There are, of course, car-making and can-making robots, and other manufacturing operations use robots to do mundane and heavy/difficult/precision tasks. But these are not really robots in the traditional sense – if there is such a thing as a traditional robot. But they have the same tendency to break down, and the same need for a maintenance worker to fix them when they go wrong.


But where Wakeham doesn’t explain how this mechanical utopia might come about, the Chartered Management Institute (CMI) was more willing to stick its neck out. In its report Management Futures: The World in 2018, it speculates on the use of robots for basic management practices, suggesting that “some of the tasks and responsibilities currently performed by managers will be run by highly sophisticated collaboration software. Gaming technologies will significantly influence work and management”.

It doesn’t take a robot with the biggest brain in the universe to work out that the report is not referring to the jobs being taken by migrants. It clearly means that many jobs now carried out by HR professionals could be done by machines.

We kind of knew that was happening already, as, in terms of recruitment and basic admin, SAP systems, automated payroll and online pre-selection screening of job candidates are all proving their worth and demonstrating how valuable technology can be as a ‘tool’ for managers.
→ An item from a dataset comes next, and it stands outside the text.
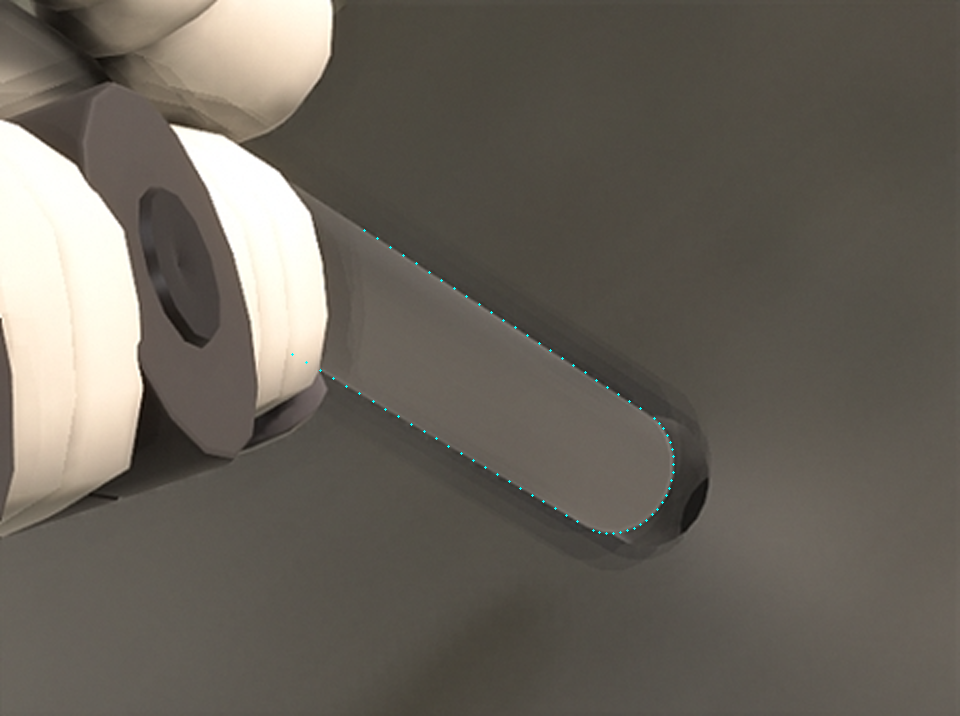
But that is all technology is – a tool. In the same way that a pencil is a tool, a chisel is a tool, and a car/bus/train are all tools to be used to make our lives ‘simpler’.

And perhaps Wakeham’s ideal of a country with higher wages – and presumably fewer people and fewer jobs – with robots and machines carrying out more mundane and repetitive tasks, is not as far away as it might seem. But what then does that mean for HR professionals? Will there be a place for good people management skills?

Future fighters

Fortunately, there will always be a need for a champion of the people someone who will fight for the rights of the under-privileged, the disenfranchised, the downtrodden. But hang on a minute, you cry – surely that is a role already being carried out by people more scary than robots and more difficult to exploit than migrant workers – the unionistas? After all, don’t they fight for fair pay and conditions? Well, yes, they do. Kind of. But do the unions stand up to the unscrupulous bosses who pay the low wages that make jobs economically unviable? Do they, in short, do anything unless they are paid for it? No they don’t. Unions ask for subscriptions so that they can boost low pay by an amount that will cover that subscription. Nothing more. That is why they are a dying breed that’s why people say the unions are a bunch of dinosaurs.
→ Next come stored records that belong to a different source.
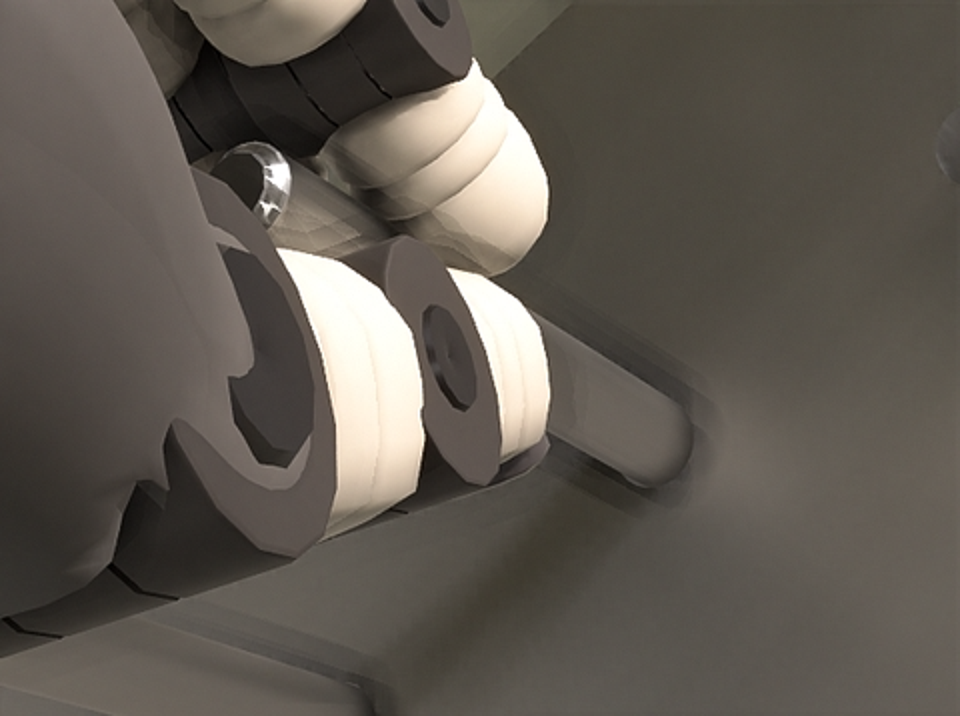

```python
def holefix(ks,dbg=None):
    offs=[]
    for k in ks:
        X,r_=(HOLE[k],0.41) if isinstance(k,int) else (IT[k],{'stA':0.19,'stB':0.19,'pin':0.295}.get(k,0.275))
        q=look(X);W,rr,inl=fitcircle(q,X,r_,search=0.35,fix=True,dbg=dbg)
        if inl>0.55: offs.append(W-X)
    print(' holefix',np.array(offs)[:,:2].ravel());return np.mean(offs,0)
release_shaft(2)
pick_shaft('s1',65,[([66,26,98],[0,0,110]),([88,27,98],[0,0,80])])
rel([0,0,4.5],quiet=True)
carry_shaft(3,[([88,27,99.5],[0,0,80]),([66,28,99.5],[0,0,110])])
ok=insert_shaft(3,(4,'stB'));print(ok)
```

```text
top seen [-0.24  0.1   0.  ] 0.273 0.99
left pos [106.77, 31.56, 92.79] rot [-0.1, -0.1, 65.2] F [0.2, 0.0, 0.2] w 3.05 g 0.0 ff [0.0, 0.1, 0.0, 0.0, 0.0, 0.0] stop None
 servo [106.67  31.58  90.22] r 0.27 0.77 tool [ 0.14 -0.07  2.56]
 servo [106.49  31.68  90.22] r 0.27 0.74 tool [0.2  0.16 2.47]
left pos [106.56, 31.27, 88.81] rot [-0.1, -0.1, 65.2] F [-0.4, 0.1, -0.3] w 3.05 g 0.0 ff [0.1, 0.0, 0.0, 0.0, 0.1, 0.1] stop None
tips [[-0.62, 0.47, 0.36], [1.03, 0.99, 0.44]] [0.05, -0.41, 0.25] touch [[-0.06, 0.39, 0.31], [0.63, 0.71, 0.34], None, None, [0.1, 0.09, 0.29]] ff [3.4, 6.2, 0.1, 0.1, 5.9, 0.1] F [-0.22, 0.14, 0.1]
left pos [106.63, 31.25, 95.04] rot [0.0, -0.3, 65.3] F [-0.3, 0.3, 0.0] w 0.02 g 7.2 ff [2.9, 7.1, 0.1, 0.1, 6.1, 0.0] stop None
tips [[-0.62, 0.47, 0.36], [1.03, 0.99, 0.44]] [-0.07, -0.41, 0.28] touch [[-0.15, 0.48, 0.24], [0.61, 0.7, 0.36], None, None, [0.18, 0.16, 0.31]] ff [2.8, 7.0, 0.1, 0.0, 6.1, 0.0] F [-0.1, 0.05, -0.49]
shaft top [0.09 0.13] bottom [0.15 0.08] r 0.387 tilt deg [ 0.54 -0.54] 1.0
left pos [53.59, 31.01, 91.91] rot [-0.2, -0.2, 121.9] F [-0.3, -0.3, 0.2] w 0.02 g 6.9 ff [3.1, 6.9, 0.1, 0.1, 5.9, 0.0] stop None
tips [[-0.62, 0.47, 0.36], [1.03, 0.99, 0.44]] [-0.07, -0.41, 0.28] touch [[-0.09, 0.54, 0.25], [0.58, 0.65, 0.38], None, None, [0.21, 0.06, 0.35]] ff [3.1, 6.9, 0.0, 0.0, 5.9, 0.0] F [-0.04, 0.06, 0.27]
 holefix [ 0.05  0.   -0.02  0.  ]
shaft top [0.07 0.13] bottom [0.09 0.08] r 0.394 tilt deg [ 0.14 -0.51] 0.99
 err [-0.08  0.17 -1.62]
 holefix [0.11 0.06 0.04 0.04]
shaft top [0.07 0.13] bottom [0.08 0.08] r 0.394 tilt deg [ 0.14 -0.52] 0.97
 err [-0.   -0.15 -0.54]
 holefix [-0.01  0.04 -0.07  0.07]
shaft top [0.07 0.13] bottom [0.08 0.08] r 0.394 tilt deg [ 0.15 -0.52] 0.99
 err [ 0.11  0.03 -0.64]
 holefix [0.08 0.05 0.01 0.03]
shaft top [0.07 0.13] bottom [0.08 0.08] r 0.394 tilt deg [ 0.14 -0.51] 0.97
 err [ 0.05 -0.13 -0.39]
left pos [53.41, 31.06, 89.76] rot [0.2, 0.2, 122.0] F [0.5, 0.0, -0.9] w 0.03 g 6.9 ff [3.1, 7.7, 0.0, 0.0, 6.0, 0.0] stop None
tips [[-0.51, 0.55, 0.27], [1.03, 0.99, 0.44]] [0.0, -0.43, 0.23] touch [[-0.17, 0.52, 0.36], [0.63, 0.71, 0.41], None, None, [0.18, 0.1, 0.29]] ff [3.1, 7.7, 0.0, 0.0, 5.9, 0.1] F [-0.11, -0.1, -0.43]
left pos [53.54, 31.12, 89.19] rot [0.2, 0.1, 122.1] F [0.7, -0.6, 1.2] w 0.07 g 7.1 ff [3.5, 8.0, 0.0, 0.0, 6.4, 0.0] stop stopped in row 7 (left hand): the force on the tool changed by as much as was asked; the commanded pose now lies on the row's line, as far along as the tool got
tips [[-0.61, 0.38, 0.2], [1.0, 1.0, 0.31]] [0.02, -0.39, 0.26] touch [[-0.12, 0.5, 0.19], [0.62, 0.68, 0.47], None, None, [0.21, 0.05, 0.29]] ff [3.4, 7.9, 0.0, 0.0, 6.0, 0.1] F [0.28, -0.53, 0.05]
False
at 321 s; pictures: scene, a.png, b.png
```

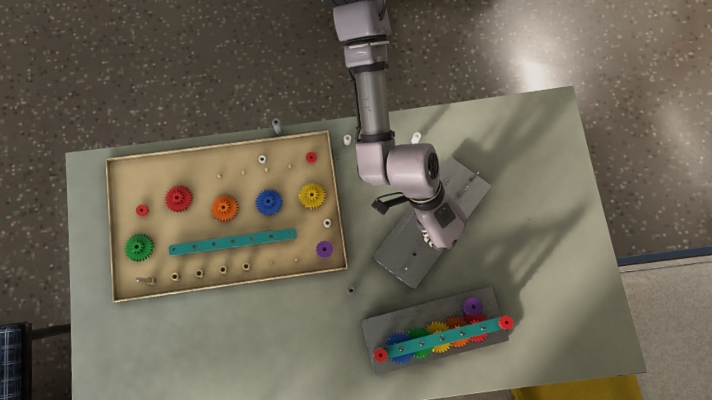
In reality, they are more like a bunch of dysfunctional robots. They all speak in the same monotone drawl they get ‘upset’ at the slightest thing use a standard set of phrases and all of them have an uncanny inability to adapt to any changing circumstances.
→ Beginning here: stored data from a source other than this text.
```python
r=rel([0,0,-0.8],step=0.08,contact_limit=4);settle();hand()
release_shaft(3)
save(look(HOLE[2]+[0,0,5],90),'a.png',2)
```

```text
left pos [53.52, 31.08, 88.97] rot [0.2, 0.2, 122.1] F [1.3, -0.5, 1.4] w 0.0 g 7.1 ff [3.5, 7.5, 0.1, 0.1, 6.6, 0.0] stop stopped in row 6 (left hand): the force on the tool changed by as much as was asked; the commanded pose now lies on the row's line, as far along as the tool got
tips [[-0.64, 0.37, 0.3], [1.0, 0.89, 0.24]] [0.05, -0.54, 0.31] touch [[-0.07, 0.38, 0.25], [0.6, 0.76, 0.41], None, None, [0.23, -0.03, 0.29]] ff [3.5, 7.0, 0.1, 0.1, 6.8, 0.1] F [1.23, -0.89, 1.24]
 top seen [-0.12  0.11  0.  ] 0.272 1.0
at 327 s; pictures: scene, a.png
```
So as we move into our automated future, who will be in a position to be a champion for the people if the unions are too busy collecting subs and lining their own pockets?

The answer is a National HR Service. Independent of corporations and independent of government, it could supply HR to all organisations and all organisations could fund it, rather than growing their own. It could incorporate the sensible elements of union activity, work with Acas and other bodies (such as the CMI), and the Chartered Institute of Personnel and Development could continue to do whatever it does so well right now, but for the greater good.

It might seem implausible, but when lords and futurologists start talking about a future run by robots and hard-working, highly paid staff with little or no migrant workers, it doesn’t sound so strange.